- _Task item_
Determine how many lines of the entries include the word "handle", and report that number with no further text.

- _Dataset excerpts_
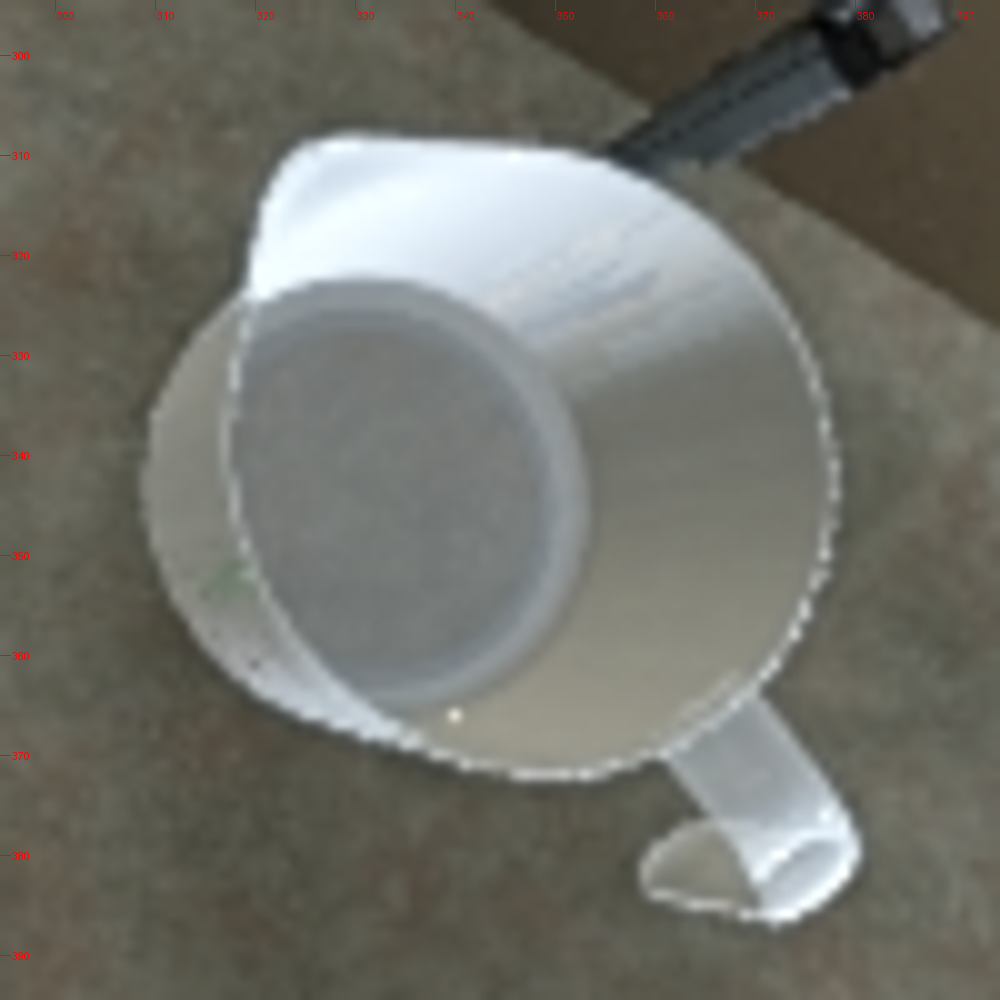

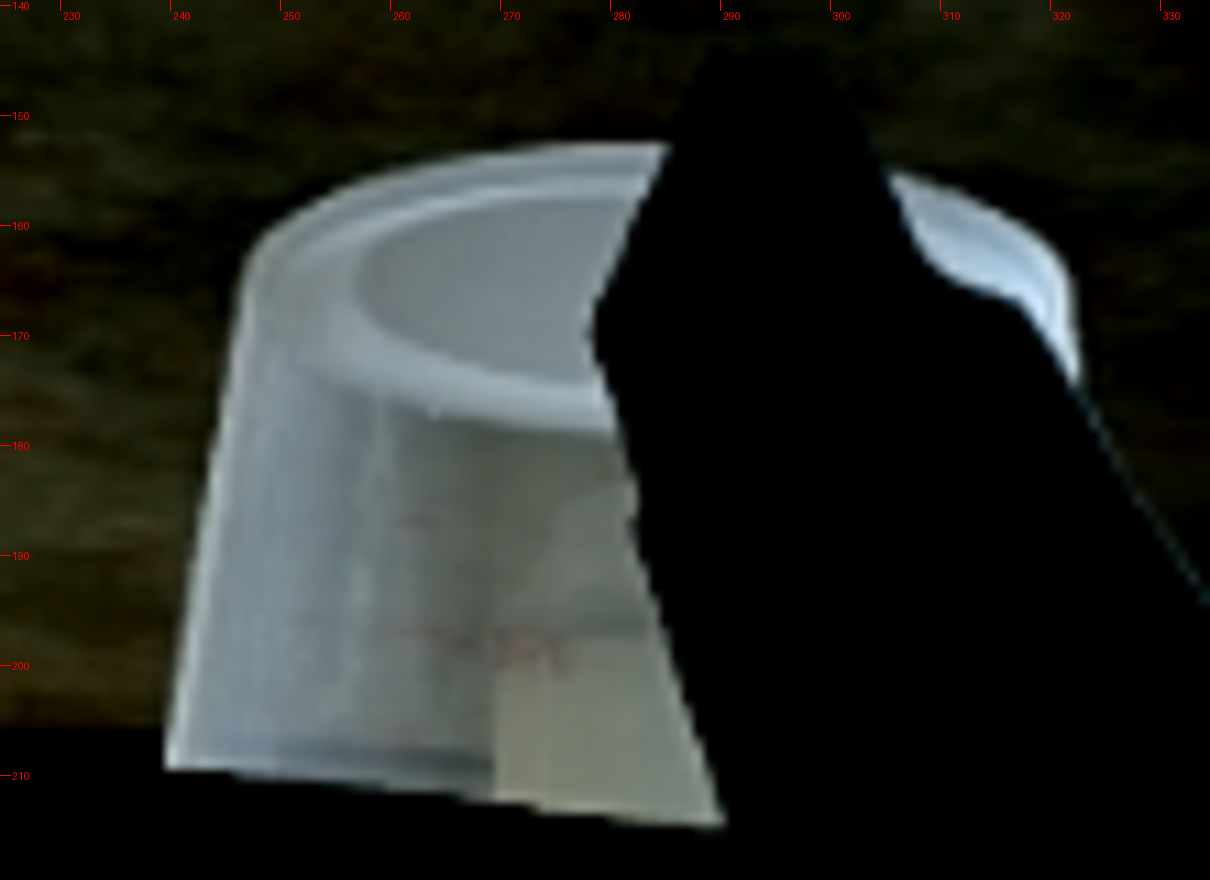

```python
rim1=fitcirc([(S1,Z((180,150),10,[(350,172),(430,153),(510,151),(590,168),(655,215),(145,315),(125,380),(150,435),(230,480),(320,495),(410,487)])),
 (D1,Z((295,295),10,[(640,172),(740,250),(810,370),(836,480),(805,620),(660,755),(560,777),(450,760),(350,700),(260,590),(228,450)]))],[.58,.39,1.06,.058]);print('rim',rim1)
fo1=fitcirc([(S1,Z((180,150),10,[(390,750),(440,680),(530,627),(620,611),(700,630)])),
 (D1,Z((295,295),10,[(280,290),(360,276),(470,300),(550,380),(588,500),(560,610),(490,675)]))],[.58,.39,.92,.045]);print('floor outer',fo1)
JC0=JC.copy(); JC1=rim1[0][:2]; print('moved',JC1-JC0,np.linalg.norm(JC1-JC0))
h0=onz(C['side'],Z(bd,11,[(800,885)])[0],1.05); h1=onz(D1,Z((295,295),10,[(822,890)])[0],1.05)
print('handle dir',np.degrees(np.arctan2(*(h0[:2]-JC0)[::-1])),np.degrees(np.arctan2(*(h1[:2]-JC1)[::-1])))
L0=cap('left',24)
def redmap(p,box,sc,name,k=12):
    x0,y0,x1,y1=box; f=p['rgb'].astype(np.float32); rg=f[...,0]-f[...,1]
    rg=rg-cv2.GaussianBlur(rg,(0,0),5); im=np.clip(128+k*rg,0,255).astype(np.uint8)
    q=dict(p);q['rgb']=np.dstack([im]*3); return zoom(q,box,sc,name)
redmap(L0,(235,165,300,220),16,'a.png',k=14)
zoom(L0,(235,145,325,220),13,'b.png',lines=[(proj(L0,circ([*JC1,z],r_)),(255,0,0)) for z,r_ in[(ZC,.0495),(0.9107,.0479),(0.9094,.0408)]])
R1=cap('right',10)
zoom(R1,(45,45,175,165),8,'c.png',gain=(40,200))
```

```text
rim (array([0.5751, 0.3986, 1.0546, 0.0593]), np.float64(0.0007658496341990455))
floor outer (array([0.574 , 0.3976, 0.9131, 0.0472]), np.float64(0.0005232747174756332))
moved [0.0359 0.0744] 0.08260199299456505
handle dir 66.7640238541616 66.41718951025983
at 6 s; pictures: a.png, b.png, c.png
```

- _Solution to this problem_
2